4-2 La signalisation cellulaire:

Une tumeur est une néoformation nécessitant une multiplication cellulaire toujours active ; le support de la malignité des cancers est lié à leur aptitude à se disséminer dans l’organisme ; la capacité de survie est une nécessité pour les cellules tumorales. Toutes les voies de signalisation impliquées dans la prolifération et la différenciation, dans l’adhésion et la migration, dans la survie et la mort, pourront servir de support à des altérations oncogéniques.

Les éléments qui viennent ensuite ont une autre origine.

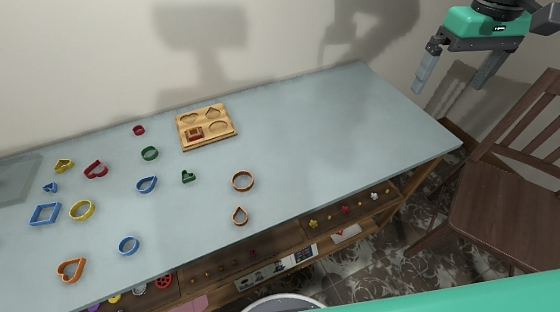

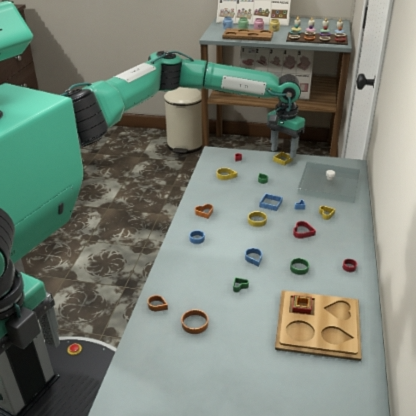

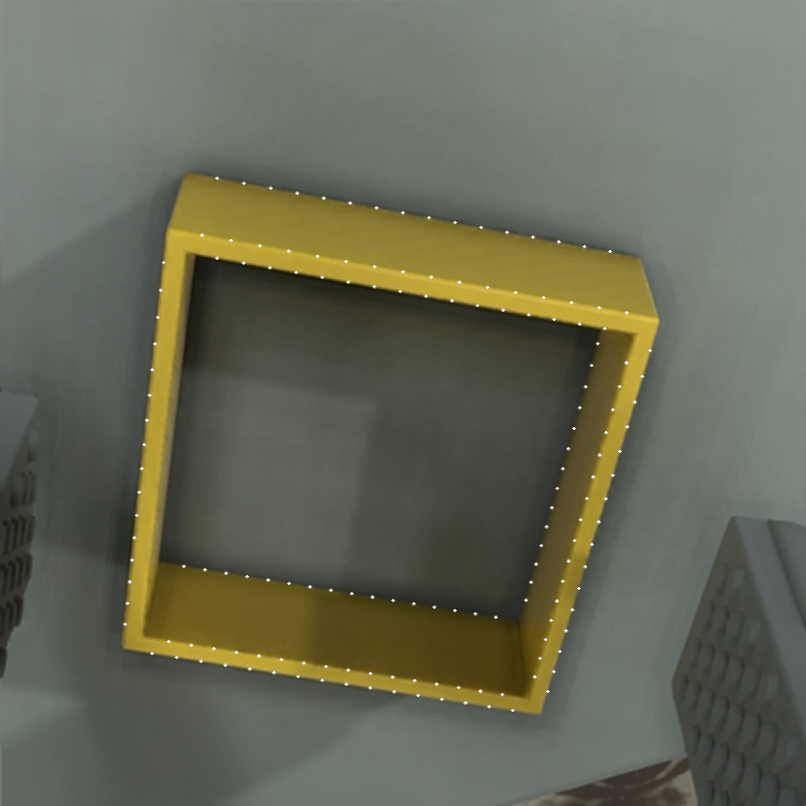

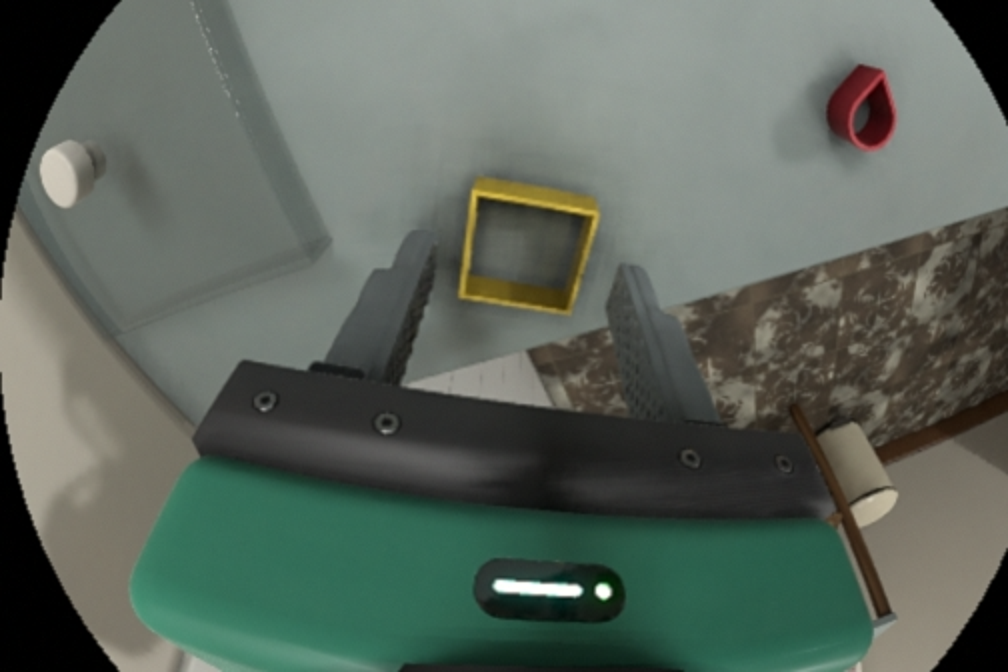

Les voies de signalisation sont constituées de protéines interagissant les unes avec les autres en séquences ordonnées. Certaines de ces protéines ont des fonctions catalytiques (en particulier des phosphorylations et des déphosphorylations, assurées respectivement par des kinases et des phosphatases). Elles sont redondantes et interconnectées; il arrive qu’un message que l’on empêche d’aboutir en bloquant une voie donnée puisse quand même être transmis par l’intermédiaire d’une autre voie où en empruntant un chemin détourné. C’est là l’une des principales causes de la résistance aux thérapies ciblées, l’autre étant représentée par les mutations survenant au niveau des cibles thérapeutiques. Ce circuit complexe est résumé

dans la figure 5, ainsi on peut dire que le cancer est principalement une maladie de la signalisation cellulaire.

Figure-5 : signalisation cellulaire et cancer, les gènes reconnus pour être altérés dans les cellules cancéreuses sont marqués en rouge (hanahan and weinberg 2000).

4-3 Le microenvironnement tumoral:

Longtemps limitée au domaine de l’immunologie, l’étude du microenvironnement tumoral prend aujourd’hui en considération les différents éléments entourant la cellule tumorale et les interactions structurales et fonctionnelles entre ces partenaires. Le microenvironnement « normal » est complexe et dynamique. Sa composante cellulaire englobe toutes les cellules avoisinantes : les cellules adjacentes appartenant au même tissu et les cellules résidant dans leur environnement direct (fibroblastes, cellules vasculaires, cellules dendritiques, cellules du système immunitaire, etc.). Ces cellules baignent dans la matrice extracellulaire (MEC), qui est un élément déterminant du microenvironnement. C’est en interagissant avec les composants de la MEC que la cellule peut s’ancrer à une localisation particulière ou au contraire, migrer et se déplacer. Le microenvironnement des cellules tumorales est connu sous le nom de stroma tumoral (Figure 6).

Figure-6 : Les cellules du microenvironnement (adaptée de Hanahan and Weinberg, 2011).

Il diffère « normal » par la composition biochimique de la MEC et surtout par le fait que les populations cellulaires du stroma (fibroblastes, cellules endothéliales, cellules immunes, etc.), bien que non transformées, sont subverties et contrôlées par les cellules tumorales pour répondre à leurs propres besoins. En particulier, les fibroblastes peuvent être activés par des facteurs de croissance tels que le TGFß (transforming growth factor ß), des chimiokines telles que MCP1 (monocyte chemotactic protein 1) et/ou des protéases dégradant la MEC, ce qui conduit à une augmentation de leur potentiel de prolifération et à une sécrétion accrue de protéines de la MEC comme les collagènes de type I, la ténascine C et la fibronectine. Ces fibroblastes activés sont appelés CAF, pour « fibroblastes associés aux cancers » (cancer-associated fibroblasts). Les deux processus, cancérisation et perturbation du microenvironnement, sont intimement liés : l’un participant au développement et au maintien de l’autre, et vice versa.